What intent do you see behind these amendments?
The government has talked about bringing strong provisions to ensure targeted delivery of schemes so it reaches the right person. But let us look at the ground reality. When we went to the court in the NALSA matter, we were understood to be socially, economically, politically and educationally backward. Out of the 4.87 lakh transgender persons, based on the 2011 census, only 30,000 odd have got national transgender ID cards. So, where is the targeted delivery of benefits?

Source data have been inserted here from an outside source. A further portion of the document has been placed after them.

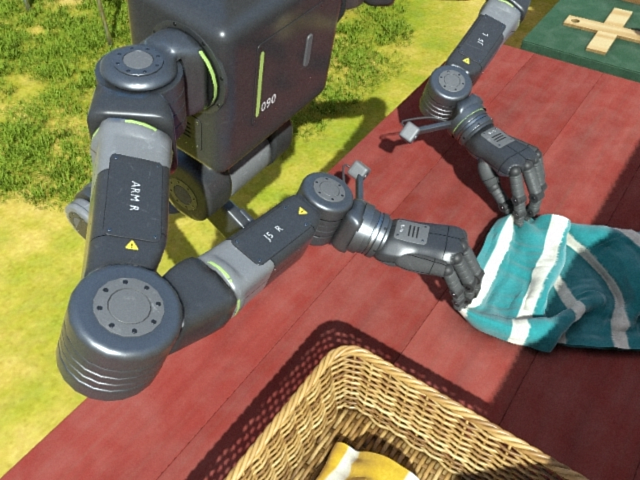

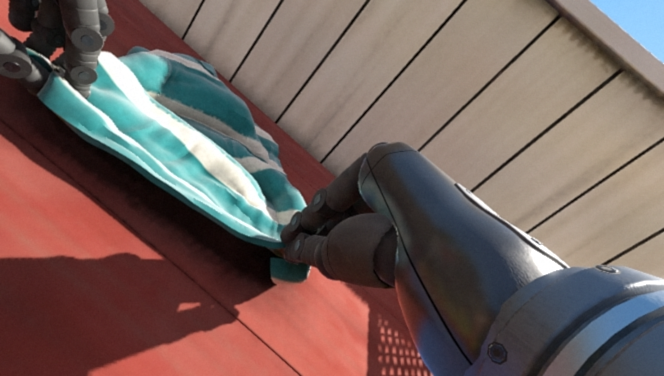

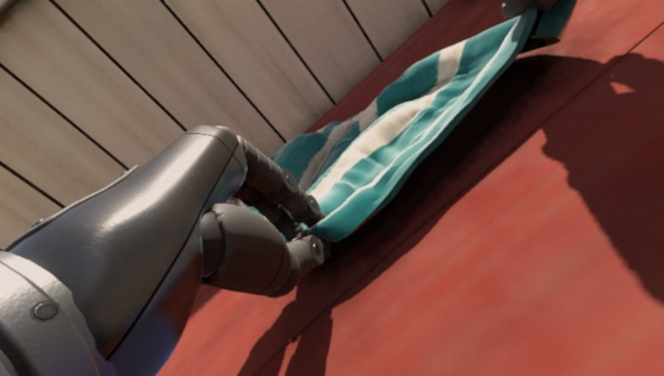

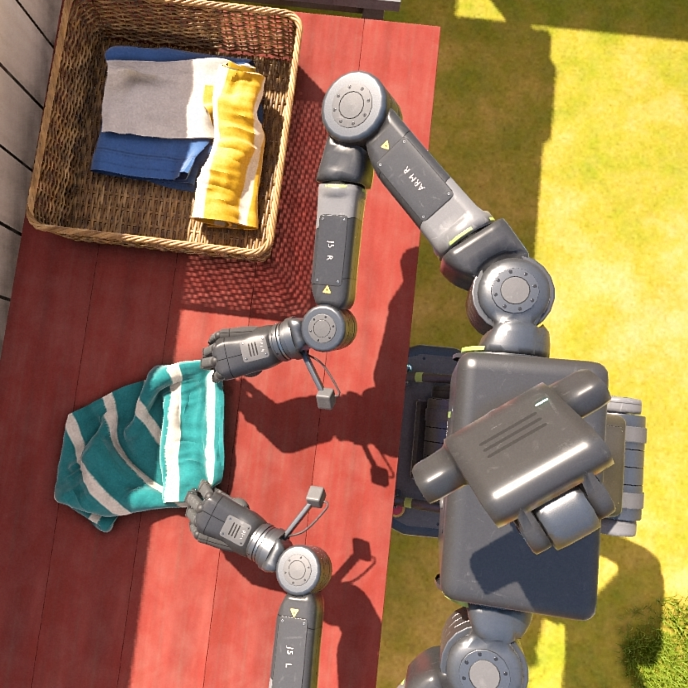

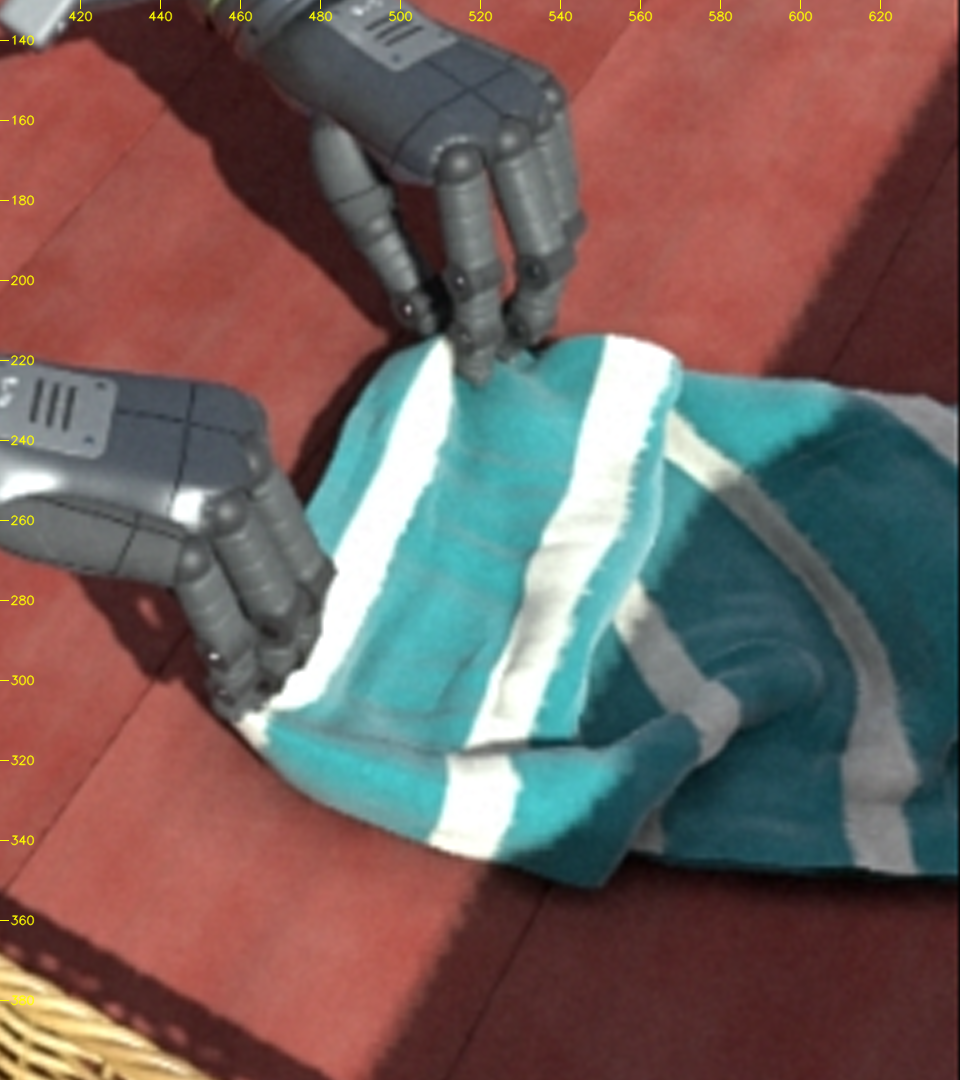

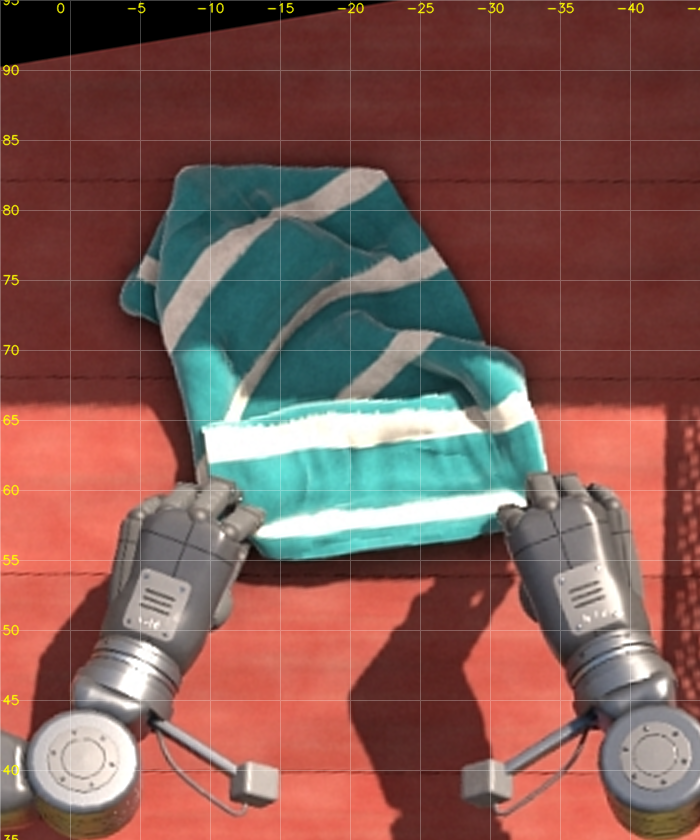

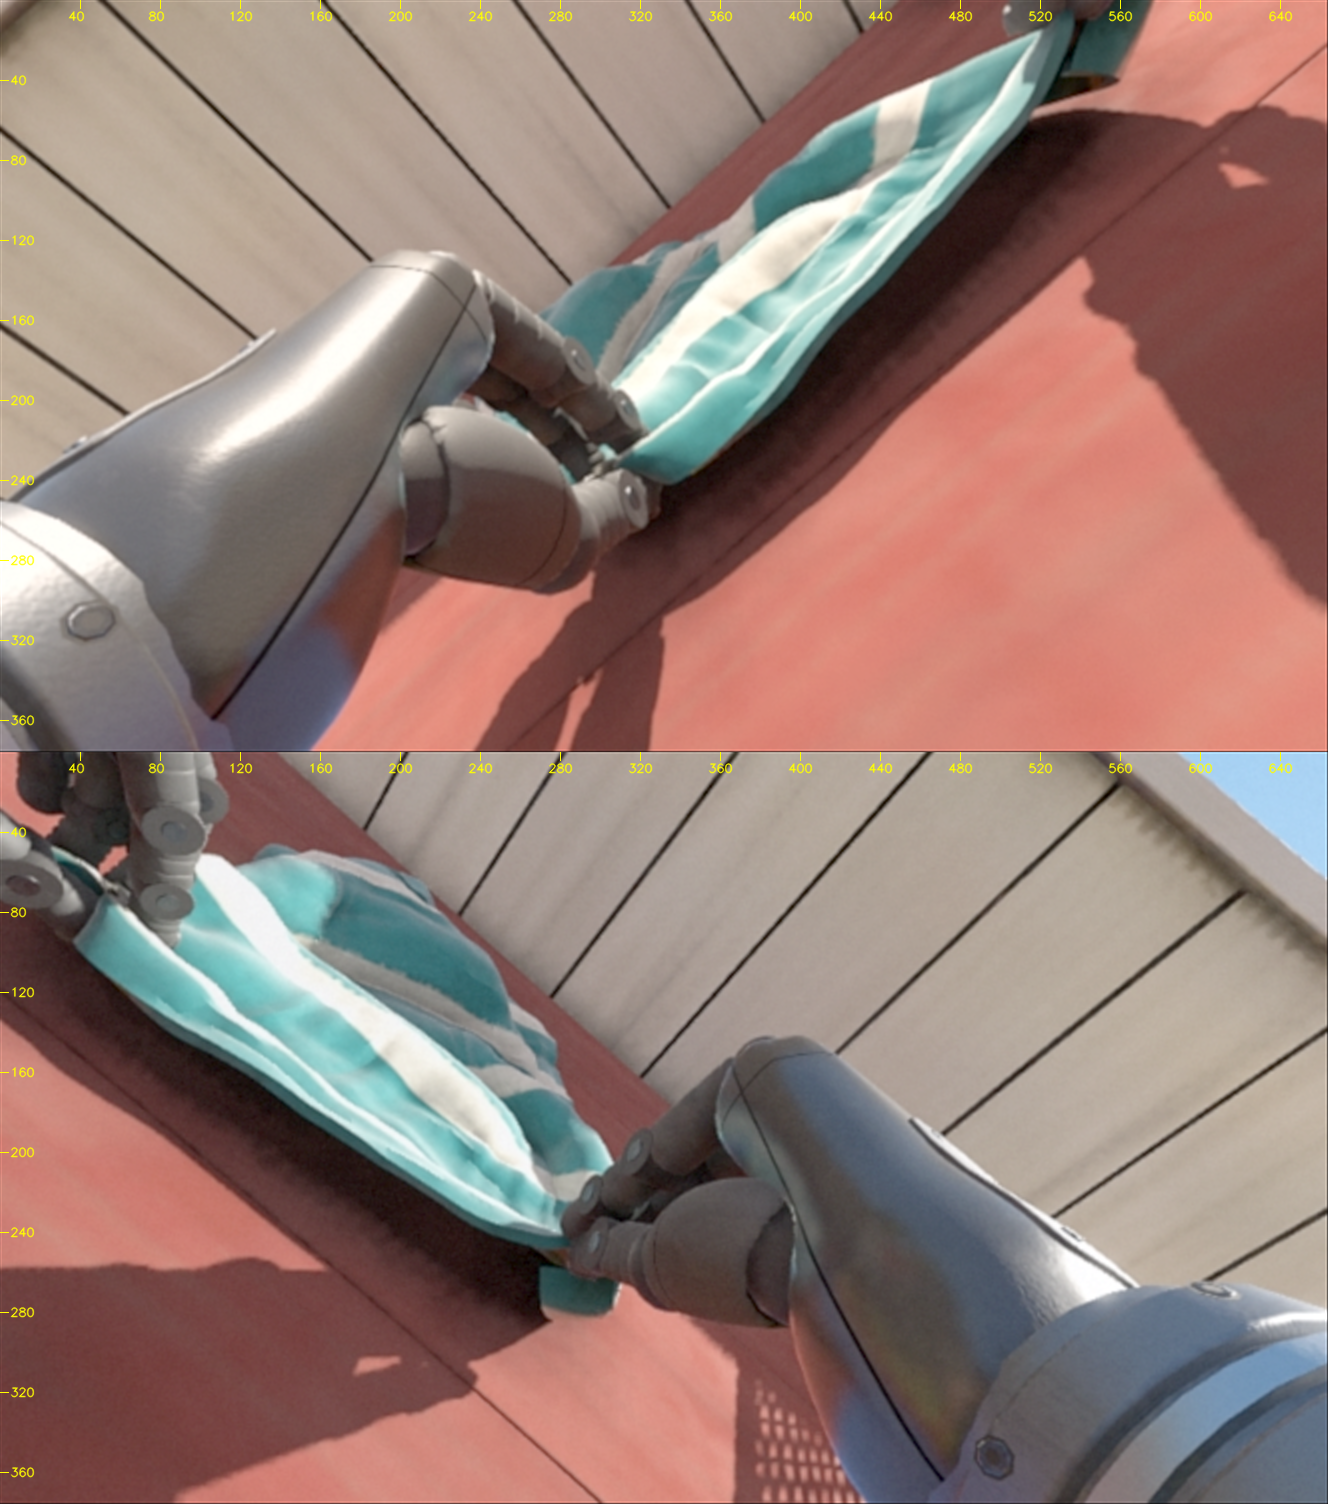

I just think that the government wants to ensure that trans people remain a very small minority, so that, you know, even if things are not reaching out to them effectively, they can still say that we have filtered out the undeserving and only kept the deserving.
What will be the community’s next step?
We are still hopeful the government will come to their senses but we are ready to go to court. We will also continue protesting this, because, like in the UGC matter, the Supreme Court may take urgent notice of the issue.
How would the daily lives of transgender persons get affected?
The biggest thing I feel is that it is pushing people towards anxiety, pushing people towards abuse, pushing people away from the care that they get, and for a community who is already suffering so much on a day-to-day basis, instead of offering some amount of soothing, it will agitate their conditions further. Now people are actually going to ask you, are you a real transgender or no? See, the implication of it is not only limited to the medical service provider or the trans person, it is also how the general community will review and perceive them tomorrow.